Ontem, no caminho de volta pra casa, paramos no jardim à pedido do Nick, para brincar de pique-esconde. Veja só como é bom ter crianças – elas nos obrigam a “stop and smell the roses” 🙂 E essa foi a primeira vez que eu parei para tirar fotos dessa região tão bonita e tão não-coreana. E agora eu me pergunto, será que o que estava me impedindo de apreciar aqueles jardins era o fato deles fazerem parte do meu dia a dia, ou o fato deles não terem nada de coreano? Aposto que se eu estivesse viajando pela Europa e me deparasse com um lugar assim, teria tirado cem mil fotos.

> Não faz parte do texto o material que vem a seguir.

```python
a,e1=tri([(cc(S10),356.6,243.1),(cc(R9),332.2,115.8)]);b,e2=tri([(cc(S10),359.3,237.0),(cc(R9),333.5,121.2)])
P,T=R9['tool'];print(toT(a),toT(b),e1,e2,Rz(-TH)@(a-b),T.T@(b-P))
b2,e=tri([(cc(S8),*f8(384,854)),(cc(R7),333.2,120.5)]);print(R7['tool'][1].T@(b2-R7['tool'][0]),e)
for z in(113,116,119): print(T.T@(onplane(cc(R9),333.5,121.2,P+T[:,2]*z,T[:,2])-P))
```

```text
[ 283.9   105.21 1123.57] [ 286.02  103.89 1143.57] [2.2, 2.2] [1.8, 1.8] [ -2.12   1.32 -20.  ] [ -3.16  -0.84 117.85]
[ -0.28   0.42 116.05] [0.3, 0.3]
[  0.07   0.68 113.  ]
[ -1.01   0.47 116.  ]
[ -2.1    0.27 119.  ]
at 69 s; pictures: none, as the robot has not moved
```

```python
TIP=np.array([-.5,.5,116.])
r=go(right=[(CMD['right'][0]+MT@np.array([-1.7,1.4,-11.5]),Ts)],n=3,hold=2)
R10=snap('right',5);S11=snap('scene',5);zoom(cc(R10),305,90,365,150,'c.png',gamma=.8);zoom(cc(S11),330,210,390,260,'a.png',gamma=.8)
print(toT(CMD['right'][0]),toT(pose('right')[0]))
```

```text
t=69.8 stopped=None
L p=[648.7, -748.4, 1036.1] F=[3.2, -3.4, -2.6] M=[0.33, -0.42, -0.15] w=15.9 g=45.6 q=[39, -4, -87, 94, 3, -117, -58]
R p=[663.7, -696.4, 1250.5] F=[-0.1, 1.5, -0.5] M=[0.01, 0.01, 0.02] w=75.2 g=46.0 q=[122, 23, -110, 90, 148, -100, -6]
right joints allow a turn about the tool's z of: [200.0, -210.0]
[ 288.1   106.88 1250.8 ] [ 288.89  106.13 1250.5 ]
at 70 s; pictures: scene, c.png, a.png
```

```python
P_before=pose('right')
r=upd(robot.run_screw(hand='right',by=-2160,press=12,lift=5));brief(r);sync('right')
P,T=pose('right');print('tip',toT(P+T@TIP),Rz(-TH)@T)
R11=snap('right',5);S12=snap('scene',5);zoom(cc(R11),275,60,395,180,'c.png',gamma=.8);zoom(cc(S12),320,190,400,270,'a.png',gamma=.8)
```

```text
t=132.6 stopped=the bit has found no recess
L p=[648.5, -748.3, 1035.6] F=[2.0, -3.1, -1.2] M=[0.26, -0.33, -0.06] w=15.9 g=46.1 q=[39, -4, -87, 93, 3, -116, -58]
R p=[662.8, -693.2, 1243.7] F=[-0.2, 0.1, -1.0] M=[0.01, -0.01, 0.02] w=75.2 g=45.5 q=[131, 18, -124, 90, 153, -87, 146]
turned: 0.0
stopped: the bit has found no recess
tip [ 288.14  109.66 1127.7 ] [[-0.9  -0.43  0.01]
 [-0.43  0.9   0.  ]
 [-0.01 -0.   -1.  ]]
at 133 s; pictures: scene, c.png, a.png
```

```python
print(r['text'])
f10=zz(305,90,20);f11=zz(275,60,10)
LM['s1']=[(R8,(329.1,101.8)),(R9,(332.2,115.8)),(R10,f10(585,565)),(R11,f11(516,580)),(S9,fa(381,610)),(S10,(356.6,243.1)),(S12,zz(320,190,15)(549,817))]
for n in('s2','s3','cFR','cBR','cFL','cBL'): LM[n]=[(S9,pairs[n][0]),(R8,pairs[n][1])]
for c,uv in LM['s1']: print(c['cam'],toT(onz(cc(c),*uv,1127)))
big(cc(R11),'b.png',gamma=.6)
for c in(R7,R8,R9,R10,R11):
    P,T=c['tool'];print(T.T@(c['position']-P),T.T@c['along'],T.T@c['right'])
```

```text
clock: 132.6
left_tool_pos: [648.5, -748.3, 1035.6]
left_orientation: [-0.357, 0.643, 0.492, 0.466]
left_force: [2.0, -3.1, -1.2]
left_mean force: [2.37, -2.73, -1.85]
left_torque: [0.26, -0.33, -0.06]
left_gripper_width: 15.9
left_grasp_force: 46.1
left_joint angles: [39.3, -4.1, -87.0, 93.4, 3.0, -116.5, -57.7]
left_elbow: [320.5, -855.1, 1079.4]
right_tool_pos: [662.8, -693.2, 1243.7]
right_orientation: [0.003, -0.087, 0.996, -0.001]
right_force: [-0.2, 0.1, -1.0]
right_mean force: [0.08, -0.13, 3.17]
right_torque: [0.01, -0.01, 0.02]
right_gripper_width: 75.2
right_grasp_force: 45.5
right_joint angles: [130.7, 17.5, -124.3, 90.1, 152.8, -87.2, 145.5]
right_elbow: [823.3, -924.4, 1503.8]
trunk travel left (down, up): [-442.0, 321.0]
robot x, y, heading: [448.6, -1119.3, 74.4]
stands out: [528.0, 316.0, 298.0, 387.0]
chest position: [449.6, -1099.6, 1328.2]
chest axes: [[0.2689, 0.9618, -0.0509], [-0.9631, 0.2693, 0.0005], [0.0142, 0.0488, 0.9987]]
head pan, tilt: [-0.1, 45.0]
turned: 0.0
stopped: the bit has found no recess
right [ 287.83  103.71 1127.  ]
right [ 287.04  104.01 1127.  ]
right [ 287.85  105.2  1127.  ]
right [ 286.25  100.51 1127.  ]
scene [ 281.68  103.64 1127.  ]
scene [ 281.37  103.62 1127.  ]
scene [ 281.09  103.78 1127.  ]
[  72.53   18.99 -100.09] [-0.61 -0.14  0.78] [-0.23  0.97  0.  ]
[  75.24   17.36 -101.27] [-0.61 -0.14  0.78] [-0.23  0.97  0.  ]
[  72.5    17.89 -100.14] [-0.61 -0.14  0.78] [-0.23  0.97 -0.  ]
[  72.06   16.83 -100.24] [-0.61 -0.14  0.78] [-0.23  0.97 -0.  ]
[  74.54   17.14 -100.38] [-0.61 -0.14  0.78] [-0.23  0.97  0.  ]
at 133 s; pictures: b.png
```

O jardim do vizinho é sempre mais verde 🙂

Anyway, aos poucos, tô voltado a ser a Erica de outrora, tô cada vez mais ligada e abrindo meus olhos e coração para as belezas e sutilezas do dia a dia dessa Minha Vida Coreana.

 

Agora sim: vivendo a vida coreana como ela deve ser vivida

Ai ai, tô pensando seriamente em mudar o nome desse blog para Meu Blog Bipolar 😛

É muita mudança de humor, meu Deus, muita mudança de opinião. Mas ó, já disse e repito: o clima tem um poder gigante sobre o meu estado de espírito. O calor governa minha alegria, o frio desperta minhas lamúrias. Então, só pra deixar claro, eu não sou maluca – só um pouco afetada pelas condições climáticas, rs

Por ora, tô de bem com a vida, de bem com a Coréia, achando a vida aqui fantástica – especialmente depois que conheci a Jasmin, minha nova amiga coreana/brasileira que está me apresentando as delícias da vida coreana.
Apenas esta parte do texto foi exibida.